A segunda frente de batalha, uma extensão desse raciocínio, é defender uma postura mais holística, ou seja, não se trata de não consumir este ou aquele alimento, mas sim de ter uma dieta saudável como um todo e, mais do que isso, uma vida saudável, o que permite o consumo dos mais variados alimentos desde que em proporções adequadas e acompanhados de práticas como exercícios. Isso implica em recomendar determinado número de porções de lácteos por dia, orientar os consumidores em relação a como obter uma dieta saudável e a como viver de maneira melhor, de forma a minimizar o risco dos problemas de saúde.
A postura da Dairy UK é correta, mas a tarefa não é fácil: do ponto de vista do governo, pode ser mais simples reduzir os problemas através da proposição de uma única regra, ainda que gere prejuízos injustos para setores inteiros. É justamente no meio dessa batalha que se encontra a indústria de queijos do Reino Unido.
Para obter sucesso nessas frentes, além da atuação junto a parlamentares, está o alinhamento com entidades médicas e de nutrição que, muitas vezes, se mostram relutantes em bater de frente com a agência nacional de saúde. Trata-se, enfim, de uma ação abrangente, de longo prazo e que envolve esforços interdisciplinares. Apesar de todo esse contexto aparentemente desafiador, é interessante notar que para cerca de metade dos participantes, o setor queijeiro do Reino Unido apresenta mais oportunidades do que desafios, nos remetendo à batida metáfora do "copo meio cheio, meio vazio".

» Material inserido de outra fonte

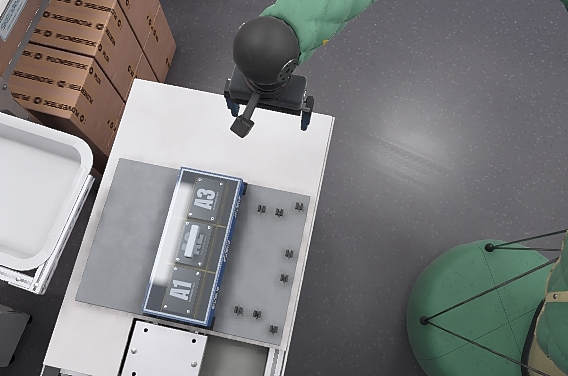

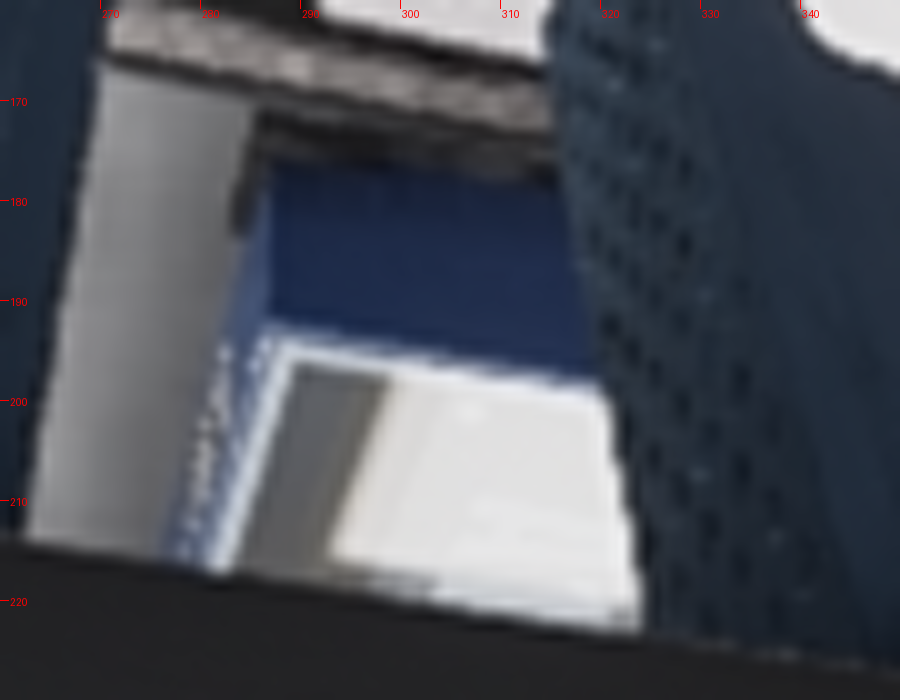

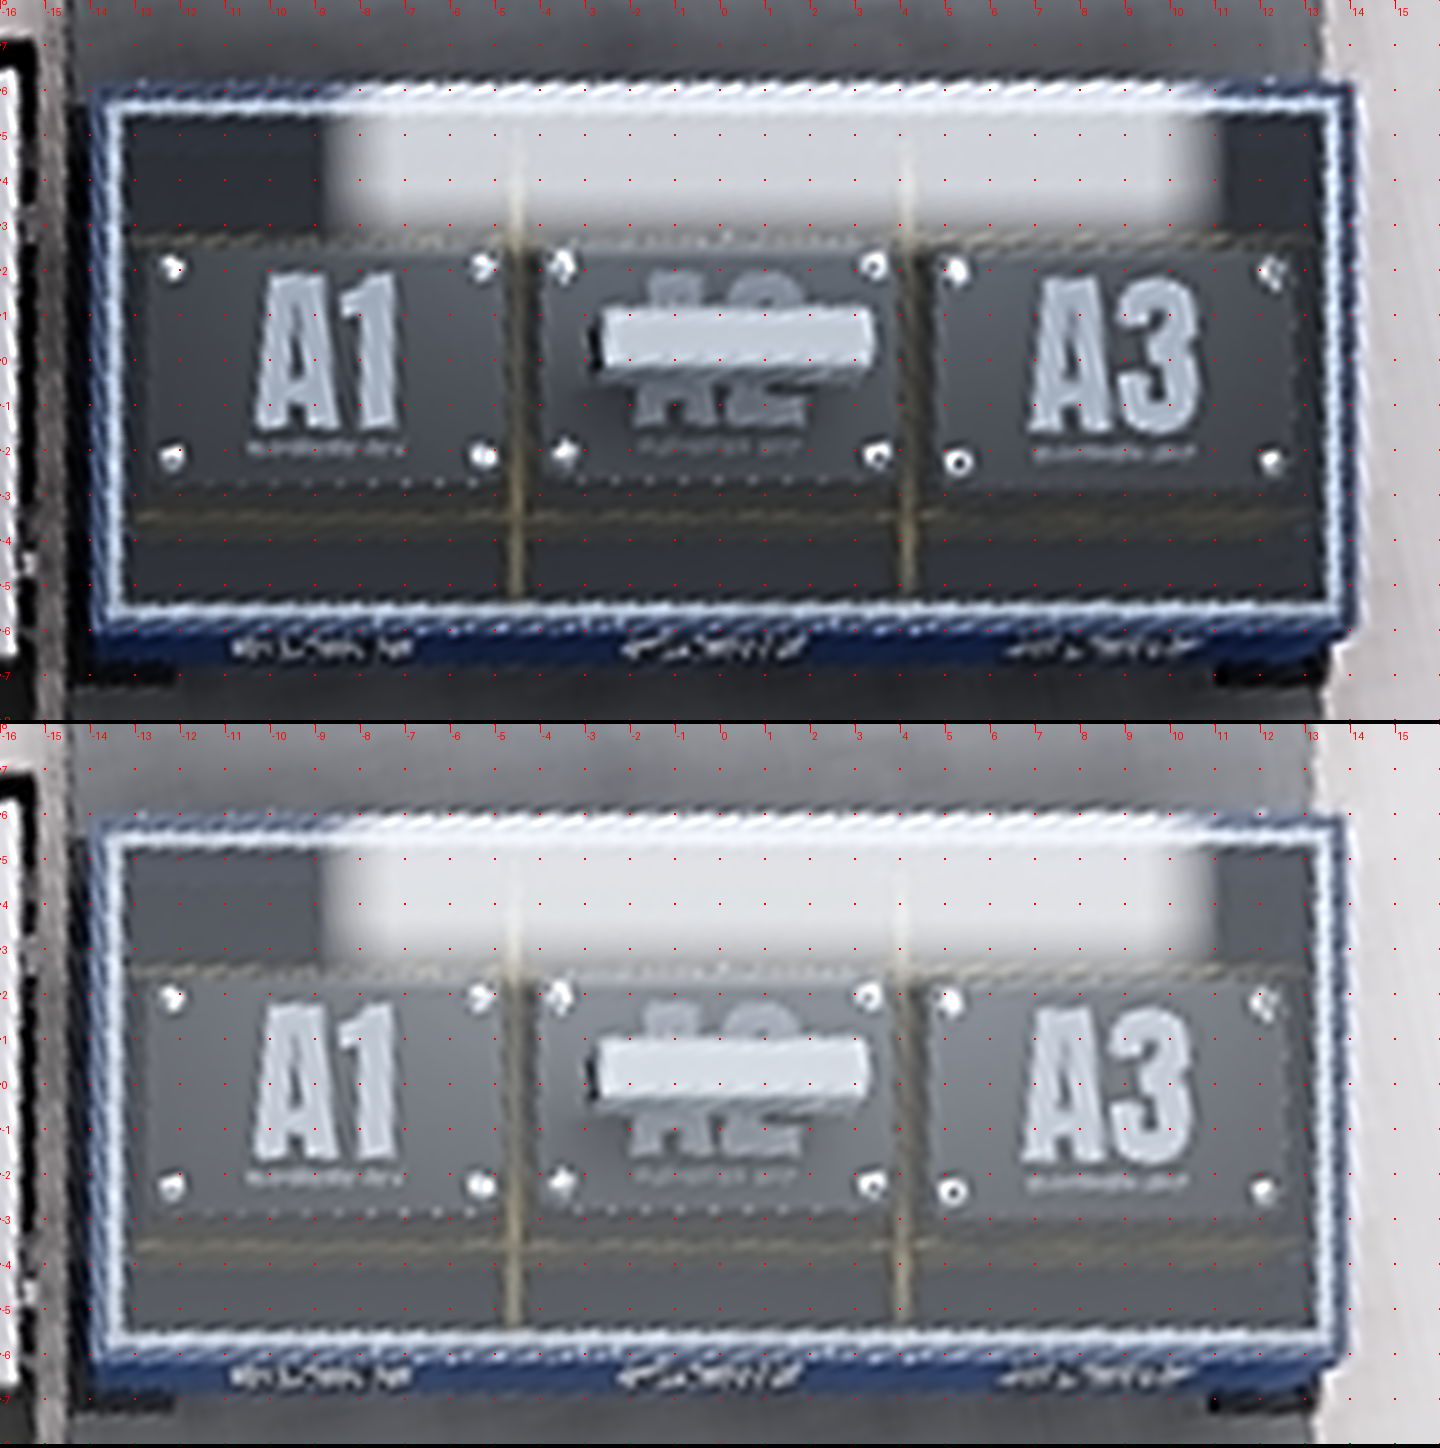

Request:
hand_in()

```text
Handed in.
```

Por fim, ficam a constatação - espera-se cada vez mais a interferência dos governos em áreas como a nutrição e a saúde da população, e o exemplo - é preciso se organizar, se possível nacional e internacionalmente, reunir informações científicas de credibilidade e propor soluções alinhadas aos objetivos do governo, orientando o consumidor, com transparência, a ter uma dieta mais saudável e melhor qualidade de vida.
O setor lácteo tem a oportunidade de se antecipar e se posicionar nessa questão, o que pode ser feito como parte integrante do esforços de marketing setorial - ou optar pelo considerável desafio de crescer assistindo a consolidação do cenário descrito acima, em que a pressão de grupos de interesse, muitas vezes amplificados pela mídia, aliada à atuação do governo, poderá dificultar significativamente os planos de incremento do consumo de lácteos.